Oh Corona, difficult times, also for artists. And then there is the Hamburg Kiez, where people basically like to get close, in all locations. The director and composer Franz Wittenbrink had an idea when the St. Pauli Theater asked him about a year ago for an appropriate contribution. The result was a recital with the title: “Don’t touch it! Love in times of distance”.
The poster for this, you can often find it in Hamburg, shows a bottom with green panties and a yellow handprint. Completely youth-free, the St. Pauli Theater is located on Spielbudenplatz on the Reeperbahn, but right next to the Davidwache. It is one of the oldest theaters in Germany, founded in 1841. And Wittenbrink’s play is music theater. It is about the somewhat complicated closeness in the pandemic, in this case three generations of women and men. “The fact that man is actually a social being and that the longing for happiness, for togetherness, for community is actually one of the main drivers of man, have not been able to drive us out of the two lockdowns either”, it says in the announcement of the house.

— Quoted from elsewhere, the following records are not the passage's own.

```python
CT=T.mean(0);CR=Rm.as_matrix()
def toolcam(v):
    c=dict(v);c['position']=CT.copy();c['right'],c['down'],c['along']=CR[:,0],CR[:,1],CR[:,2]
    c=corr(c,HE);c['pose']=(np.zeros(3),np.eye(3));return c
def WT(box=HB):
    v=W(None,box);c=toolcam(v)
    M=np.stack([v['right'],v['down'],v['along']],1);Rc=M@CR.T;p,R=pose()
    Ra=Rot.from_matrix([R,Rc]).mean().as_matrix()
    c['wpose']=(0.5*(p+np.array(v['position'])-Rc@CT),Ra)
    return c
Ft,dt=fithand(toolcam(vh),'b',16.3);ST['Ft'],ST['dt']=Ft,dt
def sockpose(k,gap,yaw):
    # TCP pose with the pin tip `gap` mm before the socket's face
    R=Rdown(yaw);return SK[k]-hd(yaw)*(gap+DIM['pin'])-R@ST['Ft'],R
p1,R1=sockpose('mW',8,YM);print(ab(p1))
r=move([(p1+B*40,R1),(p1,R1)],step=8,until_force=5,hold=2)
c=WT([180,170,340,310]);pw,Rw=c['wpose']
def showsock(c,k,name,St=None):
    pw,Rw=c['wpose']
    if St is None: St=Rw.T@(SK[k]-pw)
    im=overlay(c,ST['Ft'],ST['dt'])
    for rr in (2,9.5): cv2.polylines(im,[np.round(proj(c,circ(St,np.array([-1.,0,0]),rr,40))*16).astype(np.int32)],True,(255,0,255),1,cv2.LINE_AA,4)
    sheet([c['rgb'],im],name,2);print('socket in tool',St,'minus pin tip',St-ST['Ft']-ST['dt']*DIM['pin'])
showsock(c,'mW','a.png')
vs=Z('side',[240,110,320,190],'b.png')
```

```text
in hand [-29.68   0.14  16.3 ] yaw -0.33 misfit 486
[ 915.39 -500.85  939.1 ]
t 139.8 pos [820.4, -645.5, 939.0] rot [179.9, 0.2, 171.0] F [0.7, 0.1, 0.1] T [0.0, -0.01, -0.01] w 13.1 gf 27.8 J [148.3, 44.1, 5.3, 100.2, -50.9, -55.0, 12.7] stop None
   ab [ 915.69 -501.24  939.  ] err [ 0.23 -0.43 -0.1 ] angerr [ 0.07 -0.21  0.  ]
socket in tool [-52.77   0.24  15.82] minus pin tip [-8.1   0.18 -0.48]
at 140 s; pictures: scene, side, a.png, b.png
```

The characters would meet with new constellations and manners, three actresses and three actors, “with wit and imagination”. Creator Wittenbrink, 73, composed songs and transformed others – Michael Jackson’s “Bad” became “Fett” due to a lack of movement. He has experience with curiosities, in his extensive career he created the play “Secretaries” at the Deutsches Schauspielhaus, among other things, it is about the daily madness in the open-plan office. Or “Lust” at the St. Pauli Theater. Lust and the open-plan office recently suffered from the premise of social distancing, and the circumstances of the home office era also delayed the presentation of this project: the rehearsals had long since started, despite everything, the announcement was already in the showcases for February. But the stages were tight. This Wednesday was the preview, this Thursday is the premiere.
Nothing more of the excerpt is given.